Naimatullah se tient devant sa maison effondrée à Gandawa, district de Jhal Magsi, Balouchistan [Saadullah Akhter/Al Jazeera]

Jhal Magsi, à 345 km (214 miles) de Quetta, la capitale du Balouchistan, fait partie des dizaines de districts pakistanais qui ont été submergés par les pluies, tuant au moins 437 personnes depuis la mi-juin et forçant l’évacuation de milliers de personnes, selon des responsables.

« La plupart des habitants de Gandawa et des villages voisins sont des agriculteurs. Nos terres agricoles ont été détruites et les cultures de riz et de blé endommagées, ce qui augmentera nos difficultés économiques à l’avenir », a déclaré Naimatullah à Al Jazeera.

Les inondations de cette année ont tué 136 personnes et détruit plus de 4 000 maisons dans la seule province du Balouchistan la plus touchée, a annoncé dimanche l’Autorité nationale de gestion des catastrophes (NDMA).

Le Premier ministre Shehbaz Sharif s’est rendu samedi dans certaines zones inondées de la province appauvrie et se rend également dans d’autres districts lundi.

Sharif a promis l’aide du gouvernement aux personnes touchées par les inondations et a annoncé la formation de quatre comités fédéraux pour évaluer les dégâts.

“Les pluies n’ont pas seulement affecté le Balouchistan, mais l’ensemble du pays et les gouvernements sont pleinement engagés avec toutes les ressources disponibles pour secourir les gens et leur apporter des secours”, a déclaré Sharif lors de sa visite samedi.

Inondations au Pakistan
Une femme et ses enfants devant leur maison endommagée à Killi Almas, à la périphérie de Quetta [Saadullah Akhter/Al Jazeera]

Le district de Lasbela, à environ 480 km (298 miles) au sud de Quetta, est le district le plus touché du Pakistan.

« Nous avons été impuissants pendant trois jours, mais des équipes de secours avec des bateaux sont finalement arrivées dans notre village. Il y a encore beaucoup de gens piégés et vivant sur les toits et les arbres », a déclaré Muhammad Umar, un habitant du village de Lakhra dans le district.

Khalil Roonjha, un activiste social à Lasbela, a déclaré que des centaines de personnes sont piégées dans des eaux jusqu’aux genoux et recherchent l’aide du gouvernement.

« Il n’y a pas de routes accessibles vers les villages noyés par les inondations. Les gens ont un besoin urgent d’aide. Le gouvernement devrait envoyer une assistance aérienne », a-t-il déclaré à Al Jazeera.

Inondations au Pakistan
Des femmes se tiennent devant leurs maisons effondrées à Killi Almas, à la périphérie de Quetta [Saadullah Akhter/Al Jazeera]

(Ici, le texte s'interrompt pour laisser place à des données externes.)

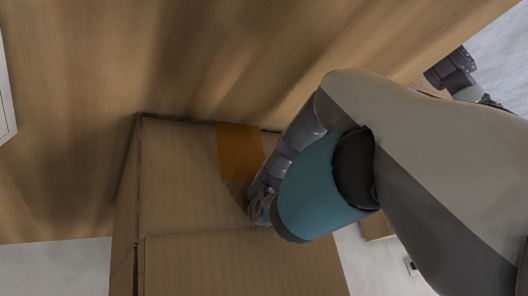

Les experts disent que le crise climatique a rendu les pluies de mousson plus intenses, provoquant des inondations et des ravages généralisés.

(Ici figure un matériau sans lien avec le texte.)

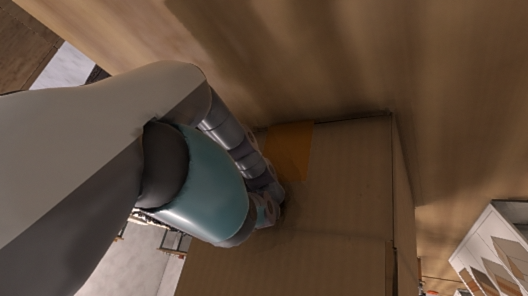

Le Pakistan est classé huitième parmi les pays les plus vulnérables à la crise climatique malgré sa contribution à moins de 1 % des émissions mondiales de carbone, selon l’indice des risques liés au changement climatique 2021.

Afia Salam, une militante écologiste pakistanaise, a déclaré à Al Jazeera que même les régions sèches du pays sont frappées par des inondations dues à changement climatique.

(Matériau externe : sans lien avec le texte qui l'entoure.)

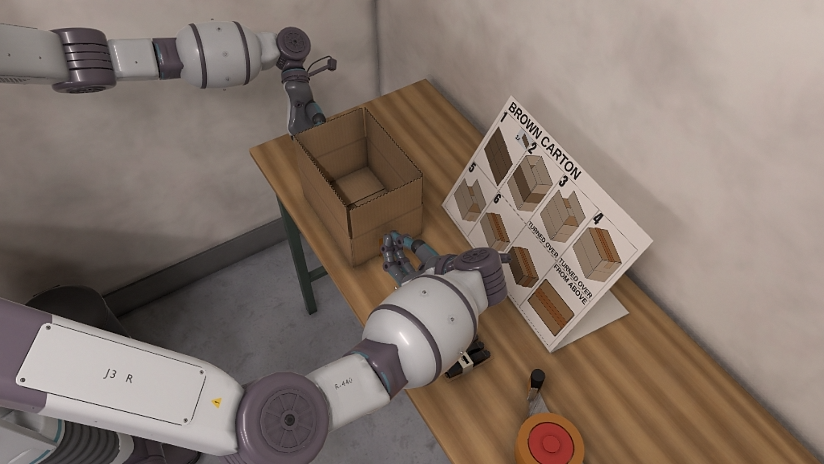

“Le gouvernement et les organisations à but non lucratif ont la responsabilité de diffuser les politiques d’adaptation au changement climatique dans la société, mais malgré l’imprévisibilité des conditions météorologiques et les graves menaces de réchauffement climatique, nous n’avons vu aucune mesure sérieuse de la part du gouvernement”, a-t-elle déclaré.

Khan Muhammad, 31 ans, a perdu sa maison à Gandawa lors des inondations de la semaine dernière, forçant 20 membres de sa famille à se réfugier dans des tentes. Il a déclaré que les gens sont obligés de boire de l’eau contaminée, ce qui pourrait entraîner une épidémie de maladies épidémiques dans la région.

« Les inondations ont non seulement détruit ma maison, mais même les denrées alimentaires – le sucre et le blé que nous avons achetés pour la famille – ont coulé dans l’eau. Nous sommes sans nourriture ni eau potable depuis trois jours et mes enfants vivent sous le ciel », a-t-il déclaré à Al Jazeera.

“Le Premier ministre a visité certains villages de Jhal Magsi mais il n’est pas venu à Gandawa où des milliers de personnes sont sans abri et cherchent de l’aide.”